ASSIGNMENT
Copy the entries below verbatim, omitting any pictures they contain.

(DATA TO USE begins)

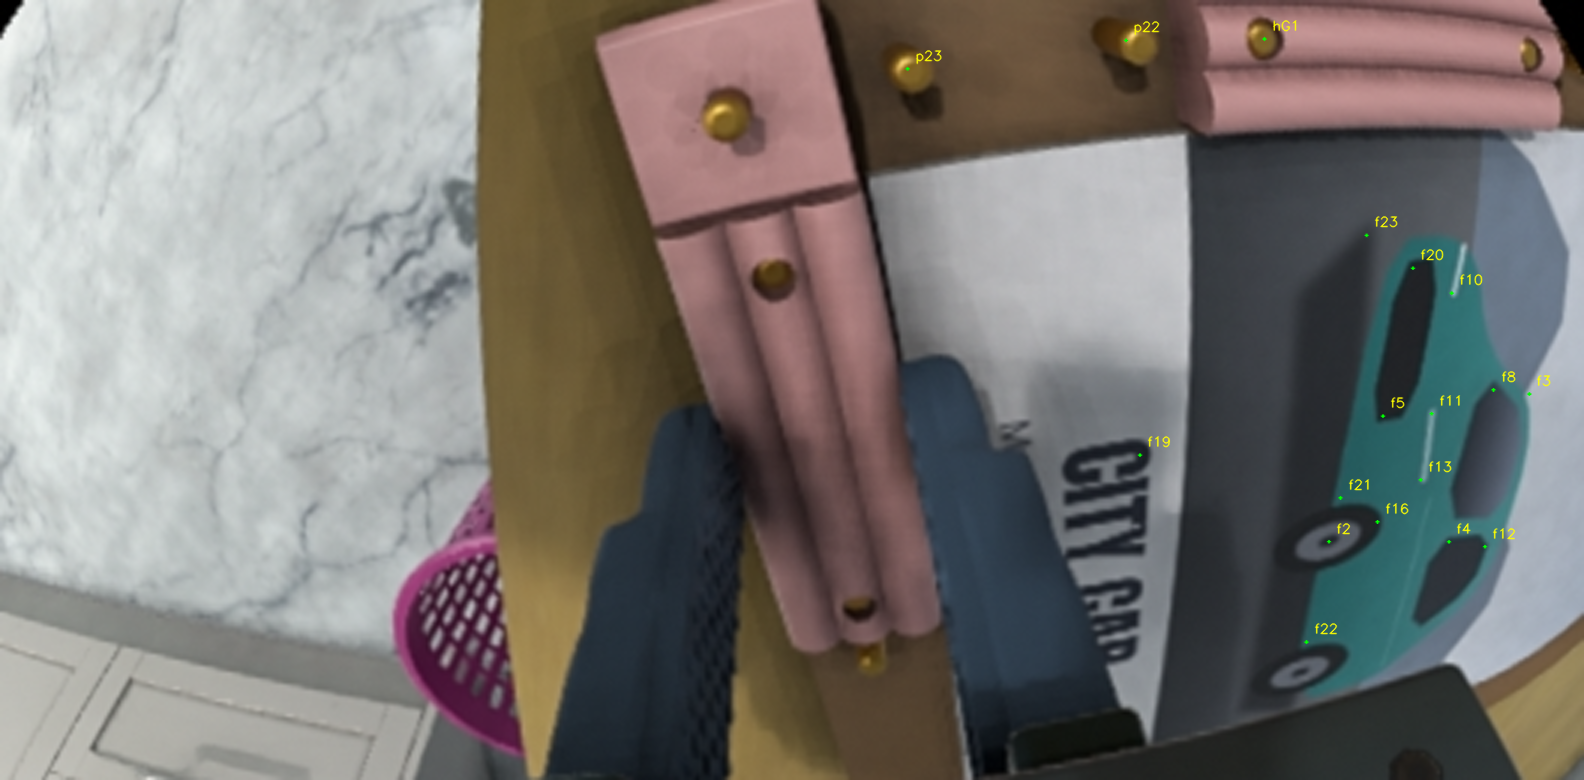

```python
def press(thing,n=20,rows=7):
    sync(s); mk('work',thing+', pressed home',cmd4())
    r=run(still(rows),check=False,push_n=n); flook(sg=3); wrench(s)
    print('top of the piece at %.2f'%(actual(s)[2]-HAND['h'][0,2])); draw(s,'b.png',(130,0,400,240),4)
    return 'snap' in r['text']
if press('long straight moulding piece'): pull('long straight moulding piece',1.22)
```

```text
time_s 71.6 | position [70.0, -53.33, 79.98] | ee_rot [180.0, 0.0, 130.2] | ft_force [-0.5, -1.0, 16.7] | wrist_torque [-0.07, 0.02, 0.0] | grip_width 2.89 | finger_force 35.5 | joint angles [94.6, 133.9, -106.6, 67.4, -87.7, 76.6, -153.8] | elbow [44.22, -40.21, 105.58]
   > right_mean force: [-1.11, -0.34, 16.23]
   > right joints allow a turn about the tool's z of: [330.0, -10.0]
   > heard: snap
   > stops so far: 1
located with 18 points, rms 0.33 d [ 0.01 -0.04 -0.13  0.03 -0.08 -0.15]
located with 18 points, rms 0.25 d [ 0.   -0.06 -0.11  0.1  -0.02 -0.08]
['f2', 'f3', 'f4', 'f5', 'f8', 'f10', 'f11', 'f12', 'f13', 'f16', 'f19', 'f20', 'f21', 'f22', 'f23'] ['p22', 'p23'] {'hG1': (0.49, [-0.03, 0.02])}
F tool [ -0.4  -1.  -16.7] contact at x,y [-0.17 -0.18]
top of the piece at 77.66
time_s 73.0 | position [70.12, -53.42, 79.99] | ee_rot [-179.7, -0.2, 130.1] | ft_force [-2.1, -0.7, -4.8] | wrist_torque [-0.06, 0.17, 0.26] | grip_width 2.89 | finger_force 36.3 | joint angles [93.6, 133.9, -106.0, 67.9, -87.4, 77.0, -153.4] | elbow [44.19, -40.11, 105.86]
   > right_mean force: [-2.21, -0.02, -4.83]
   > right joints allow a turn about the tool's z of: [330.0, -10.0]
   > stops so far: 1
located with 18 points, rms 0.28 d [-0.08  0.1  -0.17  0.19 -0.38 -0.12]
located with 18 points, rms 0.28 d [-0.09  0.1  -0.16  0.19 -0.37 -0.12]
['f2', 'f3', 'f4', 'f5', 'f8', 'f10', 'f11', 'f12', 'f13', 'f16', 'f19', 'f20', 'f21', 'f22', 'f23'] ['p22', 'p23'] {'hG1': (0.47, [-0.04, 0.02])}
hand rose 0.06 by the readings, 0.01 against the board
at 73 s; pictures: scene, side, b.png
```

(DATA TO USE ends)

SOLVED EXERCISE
```python
def press(thing,n=20,rows=7):
    sync(s); mk('work',thing+', pressed home',cmd4())
    r=run(still(rows),check=False,push_n=n); flook(sg=3); wrench(s)
    print('top of the piece at %.2f'%(actual(s)[2]-HAND['h'][0,2])); draw(s,'b.png',(130,0,400,240),4)
    return 'snap' in r['text']
if press('long straight moulding piece'): pull('long straight moulding piece',1.22)
```

```text
time_s 71.6 | position [70.0, -53.33, 79.98] | ee_rot [180.0, 0.0, 130.2] | ft_force [-0.5, -1.0, 16.7] | wrist_torque [-0.07, 0.02, 0.0] | grip_width 2.89 | finger_force 35.5 | joint angles [94.6, 133.9, -106.6, 67.4, -87.7, 76.6, -153.8] | elbow [44.22, -40.21, 105.58]
   > right_mean force: [-1.11, -0.34, 16.23]
   > right joints allow a turn about the tool's z of: [330.0, -10.0]
   > heard: snap
   > stops so far: 1
located with 18 points, rms 0.33 d [ 0.01 -0.04 -0.13  0.03 -0.08 -0.15]
located with 18 points, rms 0.25 d [ 0.   -0.06 -0.11  0.1  -0.02 -0.08]
['f2', 'f3', 'f4', 'f5', 'f8', 'f10', 'f11', 'f12', 'f13', 'f16', 'f19', 'f20', 'f21', 'f22', 'f23'] ['p22', 'p23'] {'hG1': (0.49, [-0.03, 0.02])}
F tool [ -0.4  -1.  -16.7] contact at x,y [-0.17 -0.18]
top of the piece at 77.66
time_s 73.0 | position [70.12, -53.42, 79.99] | ee_rot [-179.7, -0.2, 130.1] | ft_force [-2.1, -0.7, -4.8] | wrist_torque [-0.06, 0.17, 0.26] | grip_width 2.89 | finger_force 36.3 | joint angles [93.6, 133.9, -106.0, 67.9, -87.4, 77.0, -153.4] | elbow [44.19, -40.11, 105.86]
   > right_mean force: [-2.21, -0.02, -4.83]
   > right joints allow a turn about the tool's z of: [330.0, -10.0]
   > stops so far: 1
located with 18 points, rms 0.28 d [-0.08  0.1  -0.17  0.19 -0.38 -0.12]
located with 18 points, rms 0.28 d [-0.09  0.1  -0.16  0.19 -0.37 -0.12]
['f2', 'f3', 'f4', 'f5', 'f8', 'f10', 'f11', 'f12', 'f13', 'f16', 'f19', 'f20', 'f21', 'f22', 'f23'] ['p22', 'p23'] {'hG1': (0.47, [-0.04, 0.02])}
hand rose 0.06 by the readings, 0.01 against the board
at 73 s; pictures: scene, side, b.png
```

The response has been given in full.